Outro homenageado foi o Surdina, grupo formado por Fafá Lemos (1921-2004), Chiquinho do Acordeon (1928-1993) e Garoto (1915-1955).


Adnet destaca a importância de Garoto, um pioneiro bem antes de “Garota de Ipanema” estourar mundialmente. “O violão dele já era bossa nova, moderno, com acordes dissonantes, um pouco de jazz e de Ravel”, afirma.


Outro contemplado foi Moreira da Silva (1902-2000). “Chico fez ‘De Aniceto ao acetato’, samba de breque à la Moreira da Silva, e chamamos o Jards Macalé para participar conosco. A música fala da venda de samba, muito comum antigamente.”


Além de Jards Macalé, participa da faixa o humorista Marcelo Adnet, filho de Chico. “Os dois se divertiram muito”, conta o tio. Outros convidados são Mosquito, Roberta Sá, Mônica Salmaso, Pedro Miranda e Pedro Paulo Malta.

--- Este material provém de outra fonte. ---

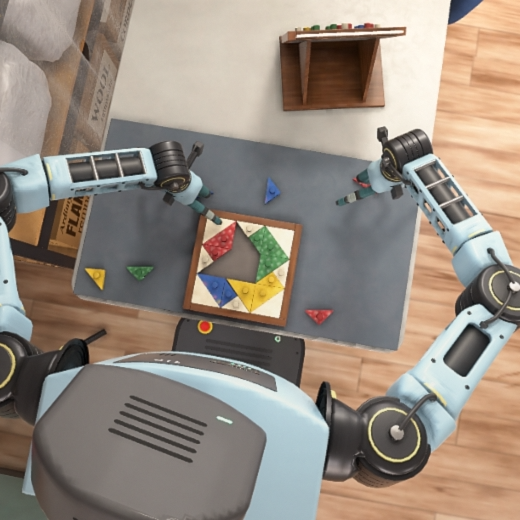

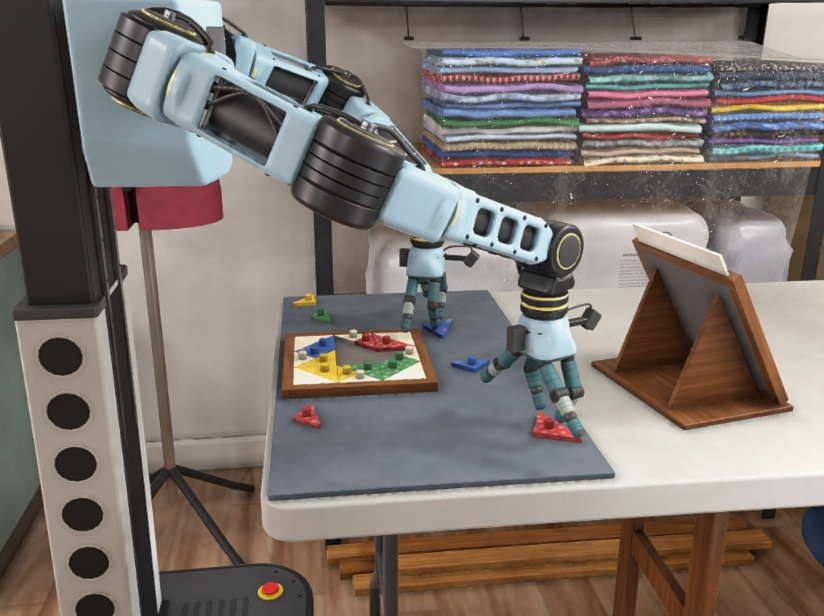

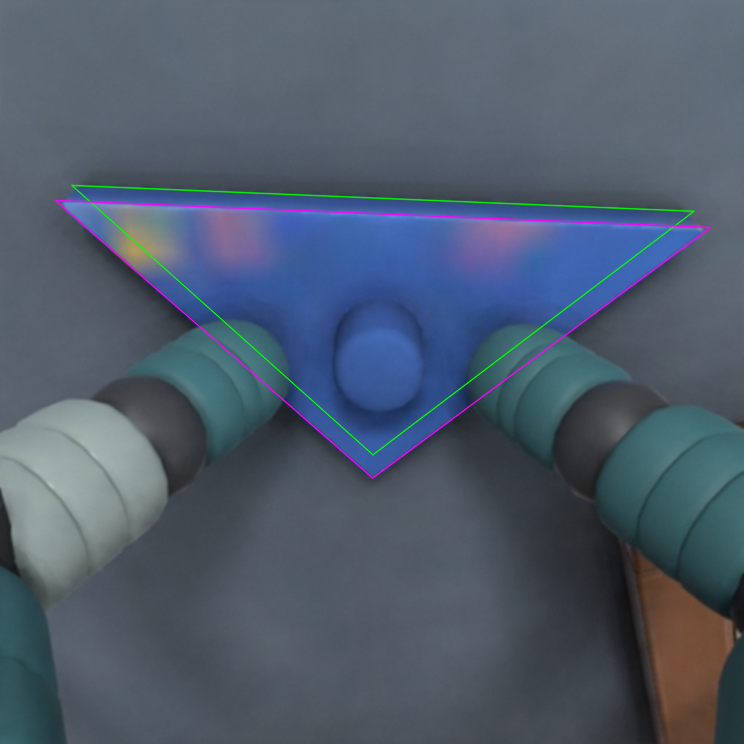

A canção “Falso baiano” se inspirou em um mineiro de Juiz de Fora, o compositor Geraldo Pereira (1918-1955), autor do clássico “Falsa baiana”. Pereira, que se mudou adolescente para o Rio de Janeiro, é “o falso baiano do bairro carioca da Tijuca”, brinca Mário.


Tudo começou em 2010, quando os Adnet decidiram compor algo em homenagem a um sujeito feio, mas com talento e suingue. Entre gargalhadas, a dupla tinha em mente o dançarino Fred Astaire. Saiu “Fred Astaire no samba”, que foi parar na rádio digital de Nelson Motta. O jornalista e compositor batizou a canção de “falso antigo”.


Adnet explica que a “galhofa de irmãos” é uma forma divertida de manter viva a arte dos antigos. “É muito importante conhecer a história da música brasileira”, defende.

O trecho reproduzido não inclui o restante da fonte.